セキュリティはもちろんバックアップも忘れずに

 たとえば、定期的にバックアップを取っておいたり、大切なデータは外部に保存したりすることで、脆弱性を突かれたときにもある程度は対応できる。セキュリティを万全のものにするだけではなく、万が一のことをしっかり想定しておくことも肝心だ。

 もちろん、アップデートをしっかり適用していても、不注意でサイバー攻撃の被害に遭う可能性もある。たとえば、メールに添付されたファイルをよく確認せずに開いたり、SNSでよく知らない相手からのDMに付されたリンクにアクセスしたりしないこと。そこから脆弱性を突かれたり、サイバー攻撃の被害に遭うことはめずらしくない。

 日頃から利用するサービスには、ブラウザのブックマークや、公式のアプリなどからアクセスし、ログインするように心がけたい。メールやSMSのリンクからすぐに移動しないということだ。

 なお、最新情報をチェックしておくことで、新しい危機にも気付きやすくなる。ソフトウェアなどの脆弱性関連情報とその対策情報を提供する脆弱性ポータルサイトの「JVN(Japan Vulnerability Notes)」や、重要なセキュリティ情報を掲載した「IPA(情報処理推進機構)」などを巡回する習慣をつけておくのもよいだろう。

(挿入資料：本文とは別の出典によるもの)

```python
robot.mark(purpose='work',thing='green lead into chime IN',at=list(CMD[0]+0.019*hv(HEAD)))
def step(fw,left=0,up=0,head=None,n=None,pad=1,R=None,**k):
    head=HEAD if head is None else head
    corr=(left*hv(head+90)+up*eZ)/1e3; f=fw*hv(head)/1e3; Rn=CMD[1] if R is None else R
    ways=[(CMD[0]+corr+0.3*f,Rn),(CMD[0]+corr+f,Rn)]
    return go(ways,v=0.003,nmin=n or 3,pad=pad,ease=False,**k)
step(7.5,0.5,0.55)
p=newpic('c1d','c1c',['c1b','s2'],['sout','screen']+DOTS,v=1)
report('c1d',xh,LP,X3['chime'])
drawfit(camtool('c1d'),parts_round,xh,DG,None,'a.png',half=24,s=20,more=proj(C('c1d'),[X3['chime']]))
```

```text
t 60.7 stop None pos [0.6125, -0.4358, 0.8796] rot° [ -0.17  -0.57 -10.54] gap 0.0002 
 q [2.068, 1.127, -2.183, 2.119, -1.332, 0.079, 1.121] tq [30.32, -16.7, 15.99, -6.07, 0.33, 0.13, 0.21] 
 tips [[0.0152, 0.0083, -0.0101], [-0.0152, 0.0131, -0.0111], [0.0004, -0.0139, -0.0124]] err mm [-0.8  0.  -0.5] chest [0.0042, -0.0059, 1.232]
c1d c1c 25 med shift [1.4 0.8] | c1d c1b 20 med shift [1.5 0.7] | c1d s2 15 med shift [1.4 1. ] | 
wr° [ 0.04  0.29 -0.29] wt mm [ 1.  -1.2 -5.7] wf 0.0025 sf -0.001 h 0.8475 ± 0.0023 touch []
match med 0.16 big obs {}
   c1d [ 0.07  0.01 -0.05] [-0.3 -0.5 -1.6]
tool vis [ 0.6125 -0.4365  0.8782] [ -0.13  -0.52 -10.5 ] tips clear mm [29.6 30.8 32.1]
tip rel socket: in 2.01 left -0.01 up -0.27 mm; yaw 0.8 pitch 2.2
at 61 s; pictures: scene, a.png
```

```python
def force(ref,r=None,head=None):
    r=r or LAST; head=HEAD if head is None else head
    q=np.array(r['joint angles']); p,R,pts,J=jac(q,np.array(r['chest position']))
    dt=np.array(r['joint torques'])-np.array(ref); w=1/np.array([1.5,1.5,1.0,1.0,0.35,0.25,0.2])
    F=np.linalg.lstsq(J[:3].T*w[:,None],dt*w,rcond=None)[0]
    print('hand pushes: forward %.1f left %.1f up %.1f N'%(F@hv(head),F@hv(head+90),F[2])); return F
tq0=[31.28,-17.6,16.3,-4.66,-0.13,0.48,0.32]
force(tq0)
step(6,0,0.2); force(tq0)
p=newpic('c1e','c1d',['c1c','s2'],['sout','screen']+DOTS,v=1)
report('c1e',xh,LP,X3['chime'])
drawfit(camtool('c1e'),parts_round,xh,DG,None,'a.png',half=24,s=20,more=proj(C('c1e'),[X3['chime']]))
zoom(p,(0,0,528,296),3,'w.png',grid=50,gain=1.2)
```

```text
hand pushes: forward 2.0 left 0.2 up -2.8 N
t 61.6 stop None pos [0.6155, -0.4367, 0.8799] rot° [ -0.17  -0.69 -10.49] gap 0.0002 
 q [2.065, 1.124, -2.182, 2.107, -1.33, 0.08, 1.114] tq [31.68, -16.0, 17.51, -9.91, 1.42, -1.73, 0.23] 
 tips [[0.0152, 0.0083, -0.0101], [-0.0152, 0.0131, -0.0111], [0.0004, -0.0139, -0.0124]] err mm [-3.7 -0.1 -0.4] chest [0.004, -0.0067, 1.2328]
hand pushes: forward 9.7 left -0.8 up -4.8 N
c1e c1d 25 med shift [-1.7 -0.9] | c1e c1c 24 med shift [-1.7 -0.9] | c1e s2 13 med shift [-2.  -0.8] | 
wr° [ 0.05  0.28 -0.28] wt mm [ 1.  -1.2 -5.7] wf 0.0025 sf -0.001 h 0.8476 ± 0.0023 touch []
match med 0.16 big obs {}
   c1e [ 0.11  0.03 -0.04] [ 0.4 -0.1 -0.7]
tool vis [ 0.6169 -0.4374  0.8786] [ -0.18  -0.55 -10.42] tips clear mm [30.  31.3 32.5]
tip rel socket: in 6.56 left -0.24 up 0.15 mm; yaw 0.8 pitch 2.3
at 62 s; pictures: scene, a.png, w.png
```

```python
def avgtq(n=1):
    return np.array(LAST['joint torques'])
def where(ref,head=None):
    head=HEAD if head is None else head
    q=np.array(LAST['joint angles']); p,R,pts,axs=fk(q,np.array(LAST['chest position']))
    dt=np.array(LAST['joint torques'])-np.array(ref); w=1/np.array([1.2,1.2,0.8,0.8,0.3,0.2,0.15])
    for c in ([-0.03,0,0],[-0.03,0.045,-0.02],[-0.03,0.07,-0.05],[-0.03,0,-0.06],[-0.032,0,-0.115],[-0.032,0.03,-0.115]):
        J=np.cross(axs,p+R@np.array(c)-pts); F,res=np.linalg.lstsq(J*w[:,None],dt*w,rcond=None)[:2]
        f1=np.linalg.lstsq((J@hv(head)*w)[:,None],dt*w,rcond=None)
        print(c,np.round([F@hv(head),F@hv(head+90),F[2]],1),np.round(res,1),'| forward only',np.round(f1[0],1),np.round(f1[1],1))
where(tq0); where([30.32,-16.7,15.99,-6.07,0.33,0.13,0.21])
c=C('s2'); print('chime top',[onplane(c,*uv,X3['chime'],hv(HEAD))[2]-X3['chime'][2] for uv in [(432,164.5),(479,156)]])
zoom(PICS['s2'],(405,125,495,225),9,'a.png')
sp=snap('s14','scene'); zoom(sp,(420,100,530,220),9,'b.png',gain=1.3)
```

 同時に、セキュリティソフトがどうやって脆弱性を突こうとするマルウェアを発見するのかといった知識も持っておきたい。

 たとえば「サンドボックス」を利用するソリューションがある。システム上の隔離された領域内でプログラムを実行することで、悪意のあるプログラムであっても影響を及ぼさない仕組みだ。メールやファイルが送られてきた場合にサンドボックス内で動かし、問題がないかどうか確認することが可能だ。

 セキュリティについてリテラシーを高めておくだけでなく、サイバー犯罪を発見するシステムについても知識を深めておくことで、未知の脅威が現れたときの対応もしやすくなるだろう。今回は、McAfee Blogの「セキュリティソフトでどうやってマルウェアを駆除するの?」を紹介しよう。(せきゅラボ)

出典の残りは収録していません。